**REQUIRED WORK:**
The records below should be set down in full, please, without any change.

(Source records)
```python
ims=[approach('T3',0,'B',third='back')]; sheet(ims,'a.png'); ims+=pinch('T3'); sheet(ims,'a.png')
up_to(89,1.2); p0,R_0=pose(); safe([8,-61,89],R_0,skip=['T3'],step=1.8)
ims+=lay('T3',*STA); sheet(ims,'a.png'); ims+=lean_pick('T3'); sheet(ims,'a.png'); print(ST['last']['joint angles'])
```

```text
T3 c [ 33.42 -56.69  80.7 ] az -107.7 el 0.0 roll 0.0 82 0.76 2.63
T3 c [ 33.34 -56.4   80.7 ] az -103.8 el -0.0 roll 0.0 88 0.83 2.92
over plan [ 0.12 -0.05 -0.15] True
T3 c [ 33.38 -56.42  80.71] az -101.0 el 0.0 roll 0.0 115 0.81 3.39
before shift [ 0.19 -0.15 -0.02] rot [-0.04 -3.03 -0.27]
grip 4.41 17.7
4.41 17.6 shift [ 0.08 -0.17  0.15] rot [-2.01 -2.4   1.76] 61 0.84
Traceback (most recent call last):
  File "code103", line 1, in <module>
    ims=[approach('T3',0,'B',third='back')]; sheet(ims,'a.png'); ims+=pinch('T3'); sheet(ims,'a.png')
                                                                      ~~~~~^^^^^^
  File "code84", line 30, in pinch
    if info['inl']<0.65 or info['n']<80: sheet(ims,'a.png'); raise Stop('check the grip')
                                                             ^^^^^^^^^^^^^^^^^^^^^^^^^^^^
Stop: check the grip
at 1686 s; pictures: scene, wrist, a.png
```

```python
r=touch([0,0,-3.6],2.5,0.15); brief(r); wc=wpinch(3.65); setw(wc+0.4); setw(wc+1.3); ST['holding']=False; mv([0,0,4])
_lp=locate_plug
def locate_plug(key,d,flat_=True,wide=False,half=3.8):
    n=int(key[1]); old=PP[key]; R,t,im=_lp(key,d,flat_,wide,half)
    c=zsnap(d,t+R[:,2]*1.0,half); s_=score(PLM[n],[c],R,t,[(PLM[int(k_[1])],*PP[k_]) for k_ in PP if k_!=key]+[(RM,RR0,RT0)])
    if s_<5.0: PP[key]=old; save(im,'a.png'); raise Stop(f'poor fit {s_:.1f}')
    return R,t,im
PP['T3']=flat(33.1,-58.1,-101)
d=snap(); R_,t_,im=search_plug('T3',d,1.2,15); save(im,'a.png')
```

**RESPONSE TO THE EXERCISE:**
```python
ims=[approach('T3',0,'B',third='back')]; sheet(ims,'a.png'); ims+=pinch('T3'); sheet(ims,'a.png')
up_to(89,1.2); p0,R_0=pose(); safe([8,-61,89],R_0,skip=['T3'],step=1.8)
ims+=lay('T3',*STA); sheet(ims,'a.png'); ims+=lean_pick('T3'); sheet(ims,'a.png'); print(ST['last']['joint angles'])
```

```text
T3 c [ 33.42 -56.69  80.7 ] az -107.7 el 0.0 roll 0.0 82 0.76 2.63
T3 c [ 33.34 -56.4   80.7 ] az -103.8 el -0.0 roll 0.0 88 0.83 2.92
over plan [ 0.12 -0.05 -0.15] True
T3 c [ 33.38 -56.42  80.71] az -101.0 el 0.0 roll 0.0 115 0.81 3.39
before shift [ 0.19 -0.15 -0.02] rot [-0.04 -3.03 -0.27]
grip 4.41 17.7
4.41 17.6 shift [ 0.08 -0.17  0.15] rot [-2.01 -2.4   1.76] 61 0.84
Traceback (most recent call last):
  File "code103", line 1, in <module>
    ims=[approach('T3',0,'B',third='back')]; sheet(ims,'a.png'); ims+=pinch('T3'); sheet(ims,'a.png')
                                                                      ~~~~~^^^^^^
  File "code84", line 30, in pinch
    if info['inl']<0.65 or info['n']<80: sheet(ims,'a.png'); raise Stop('check the grip')
                                                             ^^^^^^^^^^^^^^^^^^^^^^^^^^^^
Stop: check the grip
at 1686 s; pictures: scene, wrist, a.png
```

```python
r=touch([0,0,-3.6],2.5,0.15); brief(r); wc=wpinch(3.65); setw(wc+0.4); setw(wc+1.3); ST['holding']=False; mv([0,0,4])
_lp=locate_plug
def locate_plug(key,d,flat_=True,wide=False,half=3.8):
    n=int(key[1]); old=PP[key]; R,t,im=_lp(key,d,flat_,wide,half)
    c=zsnap(d,t+R[:,2]*1.0,half); s_=score(PLM[n],[c],R,t,[(PLM[int(k_[1])],*PP[k_]) for k_ in PP if k_!=key]+[(RM,RR0,RT0)])
    if s_<5.0: PP[key]=old; save(im,'a.png'); raise Stop(f'poor fit {s_:.1f}')
    return R,t,im
PP['T3']=flat(33.1,-58.1,-101)
d=snap(); R_,t_,im=search_plug('T3',d,1.2,15); save(im,'a.png')
```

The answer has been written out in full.